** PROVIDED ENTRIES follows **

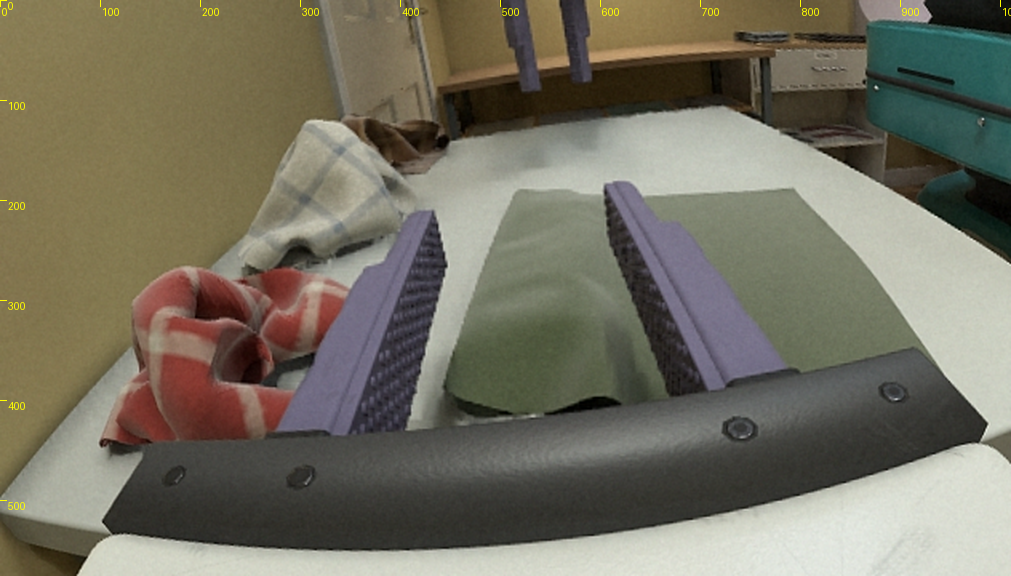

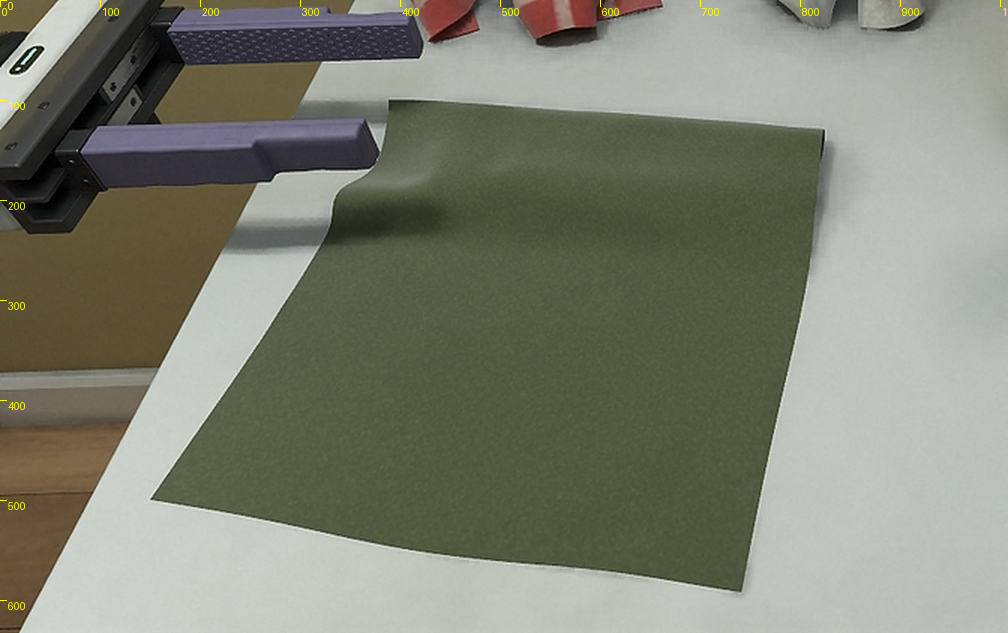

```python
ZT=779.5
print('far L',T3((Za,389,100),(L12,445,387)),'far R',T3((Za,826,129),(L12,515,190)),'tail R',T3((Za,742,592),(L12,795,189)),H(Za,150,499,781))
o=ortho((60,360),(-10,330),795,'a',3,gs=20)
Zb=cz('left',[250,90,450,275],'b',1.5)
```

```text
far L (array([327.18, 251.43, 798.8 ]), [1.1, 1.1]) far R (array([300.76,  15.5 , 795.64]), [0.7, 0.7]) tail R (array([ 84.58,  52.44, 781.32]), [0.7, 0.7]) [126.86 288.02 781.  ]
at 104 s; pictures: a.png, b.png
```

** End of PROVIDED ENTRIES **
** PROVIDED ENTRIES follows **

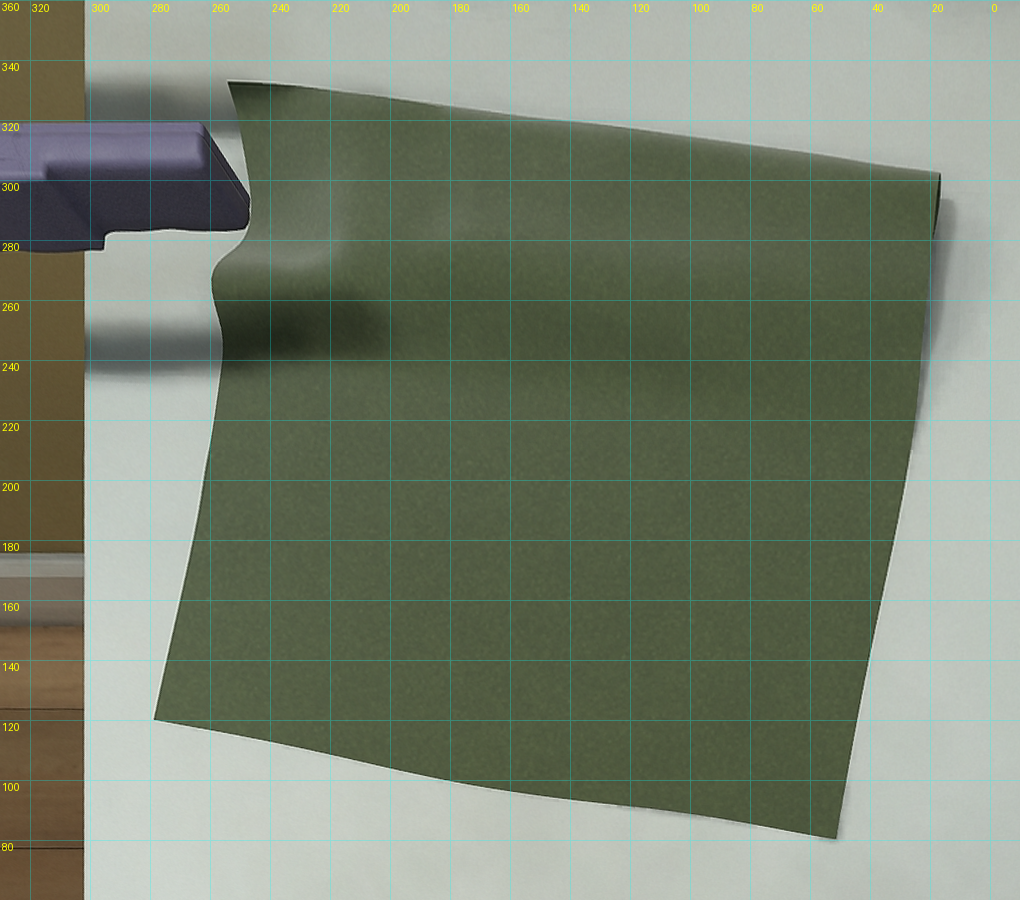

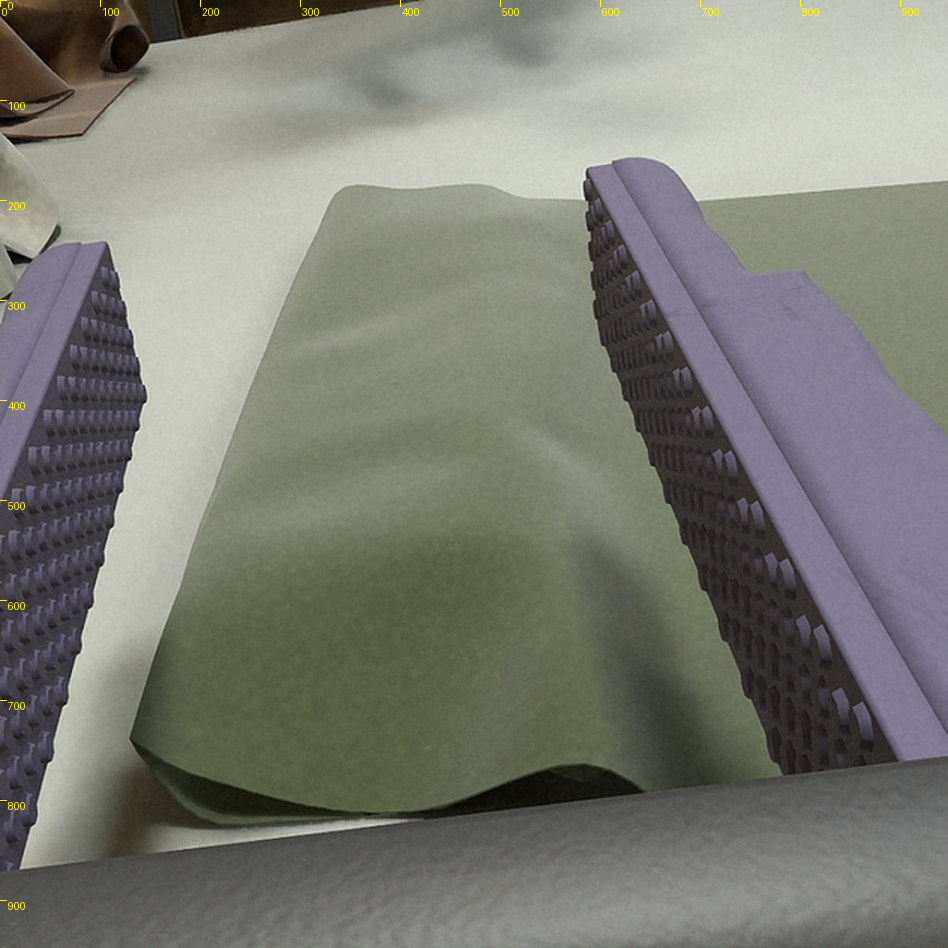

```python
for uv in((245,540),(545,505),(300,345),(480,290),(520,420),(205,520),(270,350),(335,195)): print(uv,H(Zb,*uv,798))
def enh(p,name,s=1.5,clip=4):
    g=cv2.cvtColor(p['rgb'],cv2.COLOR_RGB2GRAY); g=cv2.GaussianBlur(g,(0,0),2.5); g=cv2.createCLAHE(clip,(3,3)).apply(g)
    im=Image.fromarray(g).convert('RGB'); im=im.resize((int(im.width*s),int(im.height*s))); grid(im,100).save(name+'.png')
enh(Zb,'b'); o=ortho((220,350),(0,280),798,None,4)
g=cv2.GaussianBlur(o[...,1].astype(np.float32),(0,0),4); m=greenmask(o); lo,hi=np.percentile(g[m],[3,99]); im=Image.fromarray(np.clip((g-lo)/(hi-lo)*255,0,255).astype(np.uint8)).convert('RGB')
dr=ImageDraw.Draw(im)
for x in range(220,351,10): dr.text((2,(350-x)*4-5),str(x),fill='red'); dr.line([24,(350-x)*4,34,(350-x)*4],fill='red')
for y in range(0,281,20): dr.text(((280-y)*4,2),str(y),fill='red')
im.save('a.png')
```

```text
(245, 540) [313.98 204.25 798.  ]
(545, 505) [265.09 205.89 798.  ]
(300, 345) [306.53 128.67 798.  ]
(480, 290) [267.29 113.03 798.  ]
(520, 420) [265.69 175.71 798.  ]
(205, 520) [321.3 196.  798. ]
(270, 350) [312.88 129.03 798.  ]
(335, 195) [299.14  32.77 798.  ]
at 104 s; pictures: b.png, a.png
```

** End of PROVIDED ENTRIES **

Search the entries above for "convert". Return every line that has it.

    im=Image.fromarray(g).convert('RGB'); im=im.resize((int(im.width*s),int(im.height*s))); grid(im,100).save(name+'.png')
g=cv2.GaussianBlur(o[...,1].astype(np.float32),(0,0),4); m=greenmask(o); lo,hi=np.percentile(g[m],[3,99]); im=Image.fromarray(np.clip((g-lo)/(hi-lo)*255,0,255).astype(np.uint8)).convert('RGB')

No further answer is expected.